The objects in questions are signs, both numerals and the signs that make up formulas a formal proofs. The domain of contentual number theory consists in the finitary numerals, i.e., sequences of strokes. These have no meaning, i.e., they do not stand for abstract objects, but they can be operated on (e.g., concatenated) and compared. Knowledge of their properties and relations is intuitive and unmediated by logical inference. Contentual number theory developed this way is secure, according to Hilbert: no contradictions can arise simply because there is no logical structure in the propositions of contentual number theory. The intuitive-contentual operations with signs form the basis of Hilbert’s meta-mathematics. Just as contentual number theory operates with sequences of strokes, so meta-mathematics operates with sequences of symbols (formulas, proofs). Formulas and proofs can be syntactically manipulated, and the properties and relationships of formulas and proofs are similarly based in a logic-free intuitive capacity which guarantees certainty of knowledge about formulas and proofs arrived at by such syntactic operations. Mathematics itself, however, operates with abstract concepts, e.g., quantifiers, sets, functions, and uses logical inference based on principles such as mathematical induction or the principle of the excluded middle. These “concept-formations” and modes of reasoning had been criticized by Brouwer and others on grounds that they presuppose infinite totalities as given, or that they involve impredicative definitions. Hilbert’s aim was to justify their use. To this end, he pointed out that they can be formalized in axiomatic systems (such as that of Principia or those developed by Hilbert himself), and mathematical propositions and proofs thus turn into formulas and derivations from axioms according to strictly circumscribed rules of derivation. Mathematics, to Hilbert, “becomes an inventory of provable formulas.” In this way the proofs of mathematics are subject to metamathematical, contentual investigation. The goal of Hilbert is then to give a contentual, meta-mathematical proof that there can be no derivation of a contradiction, i.e., no formal derivation of a formula A and of its negation ¬A.

Hilbert and Bernays developed the ε-calculus as their definitive formalism for axiom systems for arithmetic and analysis, and the so-called ε-substitution method as the preferred approach to giving consistency proofs. Briefly, the ε-calculus is a formalism that includes ε as a term-forming operator. If A(x) is a formula, then εxA(x) is a term, which intuitively stands for a witness for A(x). In a logical formalism containing the ε-operator, the quantifiers can be defined by: ∃x A(x) ≡ A(εxA(x)) and ∀x A(x) ≡ A(εx¬A(x)).
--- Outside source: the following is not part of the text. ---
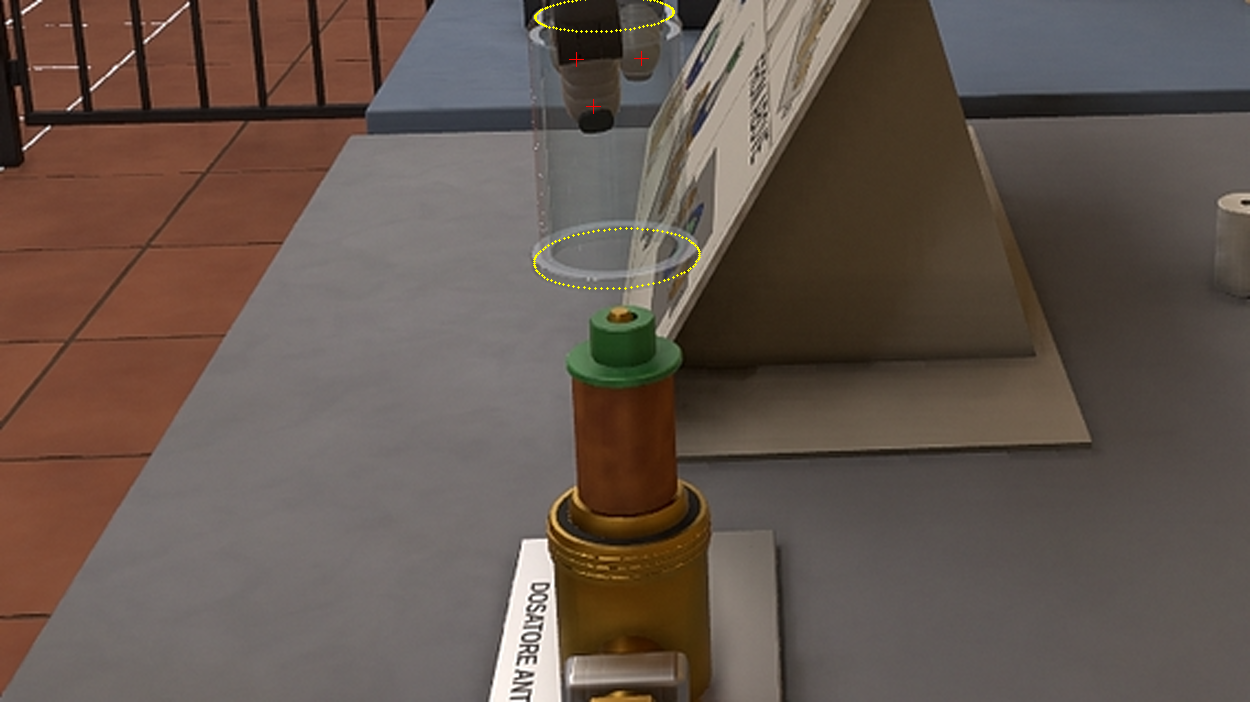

The only additional axiom necessary is the so-called “transfinite axiom,” A(t) → A(εxA(x)). Based on this idea, Hilbert and his collaborators developed axiomatizations of number theory and analysis. Consistency proofs for these systems were then given using the ε-substitution method. The idea of this method is, roughly, that the ε-terms εxA(x) occurring in a formal proof are replaced by actual numerals, resulting in a quantifier-free proof. Suppose we had a (suitably normalized) derivation of 0 = 1 that contains only one ε-term εxA(x). Replace all occurrences of εxA(x) by 0. The instances of the transfinite axiom then are all of the form A(t) → A(0). Since no other ε-terms occur in the proof, A(t) and A(0) are basic numerical formulas without quantifiers and, we may assume, also without free variables. So they can be evaluated by finitary calculation. If all such instances turn out to be true numerical formulas, we are done. If not, this must be because A(t) is true for some t, and A(0) is false. Then replace εxA(x) instead by n, where n is the numerical value of the term t. The resulting proof is then seen to be a derivation of 0 = 1 from true, purely numerical formulas using only modus ponens, and this is impossible. Indeed, the procedure works with only slight modifications even in the presence of the induction axiom, which in the ε-calculus takes the form of a least number principle: A(t) → εxA(x) ≤ t, which intuitively requires εxA(x) to be the least witness for A(x).